土曜日の昼下がり、前触れなく訪ねてみれば、狭いアパートの住人はちゃぶ台代わりのこたつテーブルに買ってきた弁当を広げ、もしゃもしゃと口いっぱいに頬張っていたところだった。

「ま、いいじゃないの。それより、ものを口に入れたまま喋るな。行儀悪い」

大口で飯をかっこんでいるナルトの正面ではなく斜め隣に腰を下ろす。
毛羽立ったラグの感触にも、もう慣れた。

「んぐっ。水!…はー。や、俺、カカシ先生にはギョウギがどうとか言われたくないんだけど」

「何?オレはお行儀いいよ?」

オレとて行儀も餃子も書けないやつに言われたくはない。

「ガッコにエロ本持って来て、しかも生徒に自習させてる間に読んでる教師に言われたくありませんー」

ああ、イチャパラのことか。失礼な。

「あれはただのエロ本じゃない。芸術だからいいんだよ。あと、語尾をのばすな」

「じゃあ俺、今度芸術の自習するから、北斎持ってくってばよ」

「北斎?」

かの葛飾北斎が芸術だとは認めるが、まさかナルトの口から出てくるとは思わなかった。

「そー。先生のために勉強しとかねーと」

そこで意味ありげに笑うナルトにピンと来て、

「バァカ。春画だなんて、お前にゃ10年早いよ」

おでこに手刀を食らわせてやった。

「あだっ!あぶねーじゃん先生!舌噛むかと思った!ってかさ、10年も待ってたら、先生のカラダがうずいて保たねーってばよ」

……噛めば良かったのに。

「誰が疼くか。そんな減らず口は、せめて持久力つけてから来い」

痛いところを突かれたのか、うぐっと口をつぐんでそれ以上何も言わなくなったナルトの、食べ終えた空の弁当容器を見ながら、ふと気になったことを口にしてみた。
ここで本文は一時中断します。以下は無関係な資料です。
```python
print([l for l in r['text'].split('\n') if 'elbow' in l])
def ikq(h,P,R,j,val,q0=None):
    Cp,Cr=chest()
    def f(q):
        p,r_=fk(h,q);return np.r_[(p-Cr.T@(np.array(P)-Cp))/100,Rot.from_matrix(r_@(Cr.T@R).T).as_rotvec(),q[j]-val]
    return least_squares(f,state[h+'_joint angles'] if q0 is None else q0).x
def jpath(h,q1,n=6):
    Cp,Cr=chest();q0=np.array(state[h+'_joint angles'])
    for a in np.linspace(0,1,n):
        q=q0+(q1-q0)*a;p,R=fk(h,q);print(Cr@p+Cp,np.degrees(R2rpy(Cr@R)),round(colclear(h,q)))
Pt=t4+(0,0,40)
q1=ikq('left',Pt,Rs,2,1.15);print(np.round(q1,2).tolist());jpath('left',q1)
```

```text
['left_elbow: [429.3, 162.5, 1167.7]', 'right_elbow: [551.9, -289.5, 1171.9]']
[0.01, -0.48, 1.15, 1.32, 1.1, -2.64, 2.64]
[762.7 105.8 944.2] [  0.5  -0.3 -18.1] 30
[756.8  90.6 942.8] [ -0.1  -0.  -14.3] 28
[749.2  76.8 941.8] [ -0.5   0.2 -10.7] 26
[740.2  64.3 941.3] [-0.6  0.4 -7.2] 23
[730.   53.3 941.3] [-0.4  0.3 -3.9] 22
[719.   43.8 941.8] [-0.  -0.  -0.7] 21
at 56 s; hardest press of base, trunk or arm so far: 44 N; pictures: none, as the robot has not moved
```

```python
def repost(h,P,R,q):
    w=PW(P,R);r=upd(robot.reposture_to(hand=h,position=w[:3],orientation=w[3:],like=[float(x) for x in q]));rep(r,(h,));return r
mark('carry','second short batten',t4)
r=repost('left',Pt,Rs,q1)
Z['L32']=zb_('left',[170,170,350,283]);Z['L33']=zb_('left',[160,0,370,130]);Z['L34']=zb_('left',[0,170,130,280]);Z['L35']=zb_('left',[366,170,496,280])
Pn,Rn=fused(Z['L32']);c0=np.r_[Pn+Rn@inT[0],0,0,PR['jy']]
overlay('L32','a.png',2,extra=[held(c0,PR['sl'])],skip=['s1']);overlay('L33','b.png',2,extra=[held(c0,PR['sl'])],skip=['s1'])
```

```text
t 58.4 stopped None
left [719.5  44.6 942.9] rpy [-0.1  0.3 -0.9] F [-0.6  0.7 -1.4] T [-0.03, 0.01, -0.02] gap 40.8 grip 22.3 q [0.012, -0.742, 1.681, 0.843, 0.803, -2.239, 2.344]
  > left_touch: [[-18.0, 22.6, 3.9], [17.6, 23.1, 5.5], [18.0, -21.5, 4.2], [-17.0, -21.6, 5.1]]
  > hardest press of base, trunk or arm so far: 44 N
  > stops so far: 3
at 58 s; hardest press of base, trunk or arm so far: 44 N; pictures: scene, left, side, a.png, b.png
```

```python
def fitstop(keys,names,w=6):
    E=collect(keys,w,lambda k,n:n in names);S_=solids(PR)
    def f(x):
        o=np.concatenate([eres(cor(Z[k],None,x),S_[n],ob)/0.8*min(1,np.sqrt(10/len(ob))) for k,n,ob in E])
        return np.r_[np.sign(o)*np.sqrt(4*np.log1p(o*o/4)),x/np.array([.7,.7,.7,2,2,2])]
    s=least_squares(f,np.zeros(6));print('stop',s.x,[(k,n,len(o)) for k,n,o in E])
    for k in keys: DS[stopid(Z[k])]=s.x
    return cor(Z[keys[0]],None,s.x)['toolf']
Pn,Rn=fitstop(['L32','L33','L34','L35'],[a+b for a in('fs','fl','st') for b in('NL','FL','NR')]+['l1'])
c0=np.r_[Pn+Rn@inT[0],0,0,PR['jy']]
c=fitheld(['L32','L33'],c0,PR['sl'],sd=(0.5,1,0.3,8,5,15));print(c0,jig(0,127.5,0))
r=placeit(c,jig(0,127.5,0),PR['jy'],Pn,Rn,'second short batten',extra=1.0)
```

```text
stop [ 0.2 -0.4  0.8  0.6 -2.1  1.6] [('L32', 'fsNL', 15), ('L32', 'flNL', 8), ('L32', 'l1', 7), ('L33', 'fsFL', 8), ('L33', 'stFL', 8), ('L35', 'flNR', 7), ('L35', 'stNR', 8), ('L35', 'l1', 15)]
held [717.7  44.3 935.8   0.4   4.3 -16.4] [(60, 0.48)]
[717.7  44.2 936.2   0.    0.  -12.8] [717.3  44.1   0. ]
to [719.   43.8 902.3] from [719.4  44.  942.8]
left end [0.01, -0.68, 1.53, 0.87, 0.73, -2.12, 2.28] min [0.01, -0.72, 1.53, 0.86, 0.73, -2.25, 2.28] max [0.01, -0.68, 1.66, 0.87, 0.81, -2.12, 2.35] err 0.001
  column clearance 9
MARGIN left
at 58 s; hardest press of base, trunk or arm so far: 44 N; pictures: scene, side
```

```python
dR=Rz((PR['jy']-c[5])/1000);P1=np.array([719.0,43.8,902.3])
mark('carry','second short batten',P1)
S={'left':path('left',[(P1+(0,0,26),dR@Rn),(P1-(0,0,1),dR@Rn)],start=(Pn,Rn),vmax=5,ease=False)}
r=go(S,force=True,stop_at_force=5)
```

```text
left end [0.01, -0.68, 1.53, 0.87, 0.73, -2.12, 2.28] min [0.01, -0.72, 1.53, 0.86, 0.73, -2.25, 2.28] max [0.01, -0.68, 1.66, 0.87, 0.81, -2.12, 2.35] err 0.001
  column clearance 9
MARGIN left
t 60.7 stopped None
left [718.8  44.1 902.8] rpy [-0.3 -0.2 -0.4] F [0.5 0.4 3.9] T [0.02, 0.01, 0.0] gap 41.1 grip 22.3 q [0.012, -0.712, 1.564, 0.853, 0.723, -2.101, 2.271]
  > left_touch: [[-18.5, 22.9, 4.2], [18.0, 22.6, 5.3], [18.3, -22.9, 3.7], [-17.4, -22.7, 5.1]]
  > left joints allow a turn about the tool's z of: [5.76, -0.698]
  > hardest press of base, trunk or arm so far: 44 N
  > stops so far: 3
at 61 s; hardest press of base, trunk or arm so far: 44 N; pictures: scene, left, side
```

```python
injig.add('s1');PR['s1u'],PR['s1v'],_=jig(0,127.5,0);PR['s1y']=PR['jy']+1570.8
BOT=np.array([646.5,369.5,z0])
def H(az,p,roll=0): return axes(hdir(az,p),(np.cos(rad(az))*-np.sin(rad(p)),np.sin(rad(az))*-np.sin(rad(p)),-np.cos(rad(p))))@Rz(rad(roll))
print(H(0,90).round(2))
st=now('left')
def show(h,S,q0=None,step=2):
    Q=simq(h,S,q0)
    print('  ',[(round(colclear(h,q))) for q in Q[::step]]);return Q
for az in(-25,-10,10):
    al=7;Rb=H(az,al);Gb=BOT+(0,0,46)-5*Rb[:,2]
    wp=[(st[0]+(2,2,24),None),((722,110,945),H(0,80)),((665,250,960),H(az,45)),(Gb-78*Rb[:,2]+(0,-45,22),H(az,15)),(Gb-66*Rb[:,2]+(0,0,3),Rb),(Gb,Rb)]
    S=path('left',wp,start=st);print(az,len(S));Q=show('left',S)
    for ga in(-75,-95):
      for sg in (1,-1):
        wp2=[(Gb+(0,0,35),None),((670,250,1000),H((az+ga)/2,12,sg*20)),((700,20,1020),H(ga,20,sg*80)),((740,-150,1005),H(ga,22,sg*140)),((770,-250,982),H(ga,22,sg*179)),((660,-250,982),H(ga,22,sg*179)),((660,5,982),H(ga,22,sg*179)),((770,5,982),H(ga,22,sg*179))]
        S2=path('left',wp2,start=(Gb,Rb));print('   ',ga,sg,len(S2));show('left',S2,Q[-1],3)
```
「お前がほか弁なんて珍しいな。いっつもカップ麺のくせに」

するとナルトは、よくぞ聞いてくれたと言わんばかりに、勢いよく何かを取り出して見せてきた。

「これ!!」

弁当が入っていたのだろう茶色いビニール袋から出して渡してきたのは、小さなカードだかステッカーだかで、アニメだか漫画だかのイラストが描いてある。

「これが?」

「カカシ先生知らねーの?けっこう人気あんだけどなー」

「誰?」

見れば、灰色の髪にバンダナのようなもので片目を隠しているいかにも怪しげなキャラクターがいる。

「主人公の忍術の先生!で、これが主人公のうずしおマキト」

ナルトが今度出したのは、クリアファイルだった。
真っ赤な髪をした男の子が何やらポーズをとっている。

「マキトねえ…。忍術ってことは、忍者…?隠密行動なはずなのに、ちっとも忍んでないじゃないの」

やんちゃそうなその少年、髪は赤いし、服はオレンジ色だし、とにかく派手な色彩で、時代劇や小説に出てくる忍者のイメージとは程遠い。

「そこがいいんだってばよ。今ほか弁はMAKITOのキャンペーンやっててさ、カツ弁当買ったらグッズくれんの」

「で、お前はグッズ目当てに弁当を買った、と」

「あー!高校生にもなってアニメのグッズ目当てだなんて子どもみたいなことして、って目ェした今」

「………」
思ったけど。意外と鋭いなコイツ。

「あんね、子ども向けとかバカにすんなよ。MAKITOって、すげー深いオハナシなんだからさ!」

「あ、そう」

「もー、先生ってば全然関心ないのな。とにかく、俺はマキトがこれからどーなって、どうやってライバルを取り戻すか、毎週楽しみにしてんの!」

「あのな、先生はマキトだかの行く末なんかより、お前の将来の方がよっぽど気がかりだよ」

暑苦しく語ろうとするナルトには悪いが、オレがここに来たのは忍者漫画の話を聞くためではないのだ。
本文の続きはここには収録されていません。